If applicable, have a parent sign and date the FAFSA along with you. Always double, if not triple, check your calculations since even a small error could delay the approval process. Finally, complete this form as early as possible after January 1st since educational institutions offer aid on a first-come, first-served basis.
After completing the FAFSA, you’ll receive a Student Aid Report (SAR), which is a summary of information on your financial aid. Before starting on the FAFSA, make sure to have with you any W2s, end-of-the-year pay stubs, or your most recent tax forms, Social Security number and any records of untaxable income including disability, child support, Social Security and income from the VA.
Types of Student Loans
Following are the different types of student loans available:
Often referred to as Stafford loans, as a direct subsidized option, the Department of Education covers accrued interest but only if you’re enrolled as at least a half-time student. To qualify, you must demonstrate that this loan would benefit you. The amount borrowed depends on the college or university where you attend.
For an unsubsidized student loan, the lender doesn’t base the amount borrowed on need or merit. Instead, you have to attend school at least part-time, and you’re responsible for paying the accrued interest.
Since a PLUS loan specifically helps graduate and professional students, lenders require a credit check. Therefore, you need excellent credit to qualify.
Parents, whether biological, step- or adoptive, make the payments on the loan while their child attends college.
After graduating or if you dropped out for some reason, you might want to consolidate several student loans. That way, you have one loan with lower interest and a longer repayment schedule.
Private lenders also have student loans. Typically, these have variable interest rates and flexible repayment options. The only caveat is that most borrowers need a cosigner.
As an undergraduate student, you can defer all your payments, go with interest-only payments, select full-principle and interest payments, or set your payments for as low as $25 a month.
For a lower interest rate, consider refinancing. While the federal government only refinances federal loans, private lenders refinance both federal and private loans.
Qualifying for a Student Loan
As with any type of loan, you have to meet the lender’s criteria for qualifying. For funding that comes from the federal government, you need a valid Social Security number, be a citizen or eligible non-citizen of the US, and for men you have to register with the Selective Service.
You’ll also need to have a high school diploma or something equivalent like a GED, enroll in an eligible college or university, attend school at least part-time, maintain a 2.0 GPA, have never defaulted on another federal loan or grant and complete the FAFSA.

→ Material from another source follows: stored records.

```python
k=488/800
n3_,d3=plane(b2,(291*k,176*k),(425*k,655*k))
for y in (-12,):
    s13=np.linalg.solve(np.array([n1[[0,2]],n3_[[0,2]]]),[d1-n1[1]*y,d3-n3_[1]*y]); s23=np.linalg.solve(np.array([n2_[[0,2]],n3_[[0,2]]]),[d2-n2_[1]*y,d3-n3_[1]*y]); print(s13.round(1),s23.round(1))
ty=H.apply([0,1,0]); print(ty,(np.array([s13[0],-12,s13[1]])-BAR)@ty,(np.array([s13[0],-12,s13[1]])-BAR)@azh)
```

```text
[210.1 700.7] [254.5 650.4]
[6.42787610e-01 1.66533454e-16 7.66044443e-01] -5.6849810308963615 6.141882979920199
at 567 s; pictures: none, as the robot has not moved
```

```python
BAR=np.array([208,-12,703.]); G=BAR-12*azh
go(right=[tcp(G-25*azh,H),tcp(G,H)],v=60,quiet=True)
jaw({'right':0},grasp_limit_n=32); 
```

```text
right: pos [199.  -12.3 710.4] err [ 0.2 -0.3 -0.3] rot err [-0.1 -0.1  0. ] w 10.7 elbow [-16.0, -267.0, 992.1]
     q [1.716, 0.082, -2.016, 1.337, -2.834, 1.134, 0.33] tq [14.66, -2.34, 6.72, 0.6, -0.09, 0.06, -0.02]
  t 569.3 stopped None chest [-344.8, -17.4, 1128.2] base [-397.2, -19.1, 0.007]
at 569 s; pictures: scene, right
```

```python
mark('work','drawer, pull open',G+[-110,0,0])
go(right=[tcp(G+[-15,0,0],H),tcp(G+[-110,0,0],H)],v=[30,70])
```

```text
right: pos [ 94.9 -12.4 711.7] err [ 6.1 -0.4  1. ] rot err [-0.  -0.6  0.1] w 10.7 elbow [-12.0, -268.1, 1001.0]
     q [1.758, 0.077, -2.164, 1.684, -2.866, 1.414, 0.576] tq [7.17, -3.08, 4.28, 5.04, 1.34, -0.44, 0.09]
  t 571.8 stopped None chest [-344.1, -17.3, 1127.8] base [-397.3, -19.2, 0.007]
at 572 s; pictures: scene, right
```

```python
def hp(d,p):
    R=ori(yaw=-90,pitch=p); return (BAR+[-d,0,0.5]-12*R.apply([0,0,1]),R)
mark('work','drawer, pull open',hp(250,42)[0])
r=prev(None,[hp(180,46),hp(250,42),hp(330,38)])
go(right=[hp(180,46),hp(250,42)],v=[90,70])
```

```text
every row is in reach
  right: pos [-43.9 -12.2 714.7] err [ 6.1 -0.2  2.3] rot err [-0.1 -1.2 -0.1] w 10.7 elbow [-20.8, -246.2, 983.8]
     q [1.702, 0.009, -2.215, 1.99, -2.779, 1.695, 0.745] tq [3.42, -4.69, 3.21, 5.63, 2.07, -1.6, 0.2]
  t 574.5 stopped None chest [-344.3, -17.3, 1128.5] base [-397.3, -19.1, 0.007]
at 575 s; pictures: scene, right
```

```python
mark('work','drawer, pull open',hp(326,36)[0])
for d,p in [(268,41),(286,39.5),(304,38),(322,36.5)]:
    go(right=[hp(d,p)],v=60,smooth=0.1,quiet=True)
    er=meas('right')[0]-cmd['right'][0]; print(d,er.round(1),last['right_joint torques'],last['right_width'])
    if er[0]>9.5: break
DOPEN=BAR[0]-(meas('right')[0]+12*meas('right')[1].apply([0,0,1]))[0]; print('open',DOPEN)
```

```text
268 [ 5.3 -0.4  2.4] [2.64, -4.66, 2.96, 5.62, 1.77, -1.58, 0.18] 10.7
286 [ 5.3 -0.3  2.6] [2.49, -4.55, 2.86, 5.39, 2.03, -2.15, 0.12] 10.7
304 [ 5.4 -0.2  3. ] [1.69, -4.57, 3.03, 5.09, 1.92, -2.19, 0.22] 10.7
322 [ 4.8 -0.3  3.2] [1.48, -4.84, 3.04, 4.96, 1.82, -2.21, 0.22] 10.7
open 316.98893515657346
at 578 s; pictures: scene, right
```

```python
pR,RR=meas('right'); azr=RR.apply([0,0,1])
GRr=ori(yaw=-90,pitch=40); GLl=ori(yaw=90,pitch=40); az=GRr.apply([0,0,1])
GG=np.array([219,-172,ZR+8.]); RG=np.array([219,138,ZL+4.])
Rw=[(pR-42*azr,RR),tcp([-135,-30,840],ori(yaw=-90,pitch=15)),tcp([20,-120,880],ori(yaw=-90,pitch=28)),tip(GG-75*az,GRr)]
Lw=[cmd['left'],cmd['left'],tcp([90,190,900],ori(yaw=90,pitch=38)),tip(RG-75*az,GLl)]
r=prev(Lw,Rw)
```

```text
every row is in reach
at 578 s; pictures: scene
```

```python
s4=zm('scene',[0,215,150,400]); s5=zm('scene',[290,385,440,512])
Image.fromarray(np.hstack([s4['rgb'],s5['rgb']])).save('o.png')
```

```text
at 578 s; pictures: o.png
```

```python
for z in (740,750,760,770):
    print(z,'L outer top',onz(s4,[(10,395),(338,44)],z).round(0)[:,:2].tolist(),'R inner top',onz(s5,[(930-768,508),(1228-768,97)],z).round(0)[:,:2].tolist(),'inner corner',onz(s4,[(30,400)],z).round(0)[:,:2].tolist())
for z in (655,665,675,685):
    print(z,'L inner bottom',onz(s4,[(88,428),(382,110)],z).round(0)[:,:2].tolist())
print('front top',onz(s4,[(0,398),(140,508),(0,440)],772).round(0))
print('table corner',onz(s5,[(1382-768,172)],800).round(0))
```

If you don’t meet the requirements for receiving financial aid, you can go with an unsubsidized loan. Usually, that means having excellent credit and meeting the minimum income requirement. Of course, you can always have someone with excellent credit cosign on a loan.
The last thing you want after college is to be paying off your student loan well into your 30s. You need to shop around and find a loan at a rate that’s affordable. A company like OppLoans will help you find the perfect student loan.
Paying Off a Student Loan
Just because the federal government or a private lender gives you between 10 and 15 years to repay a student loan doesn’t mean you should wait. After securing gainful employment, you’d want to start making the payments. That way, you get ahead of the process. However, if it takes you a few years to find a lucrative job, you have a safety net.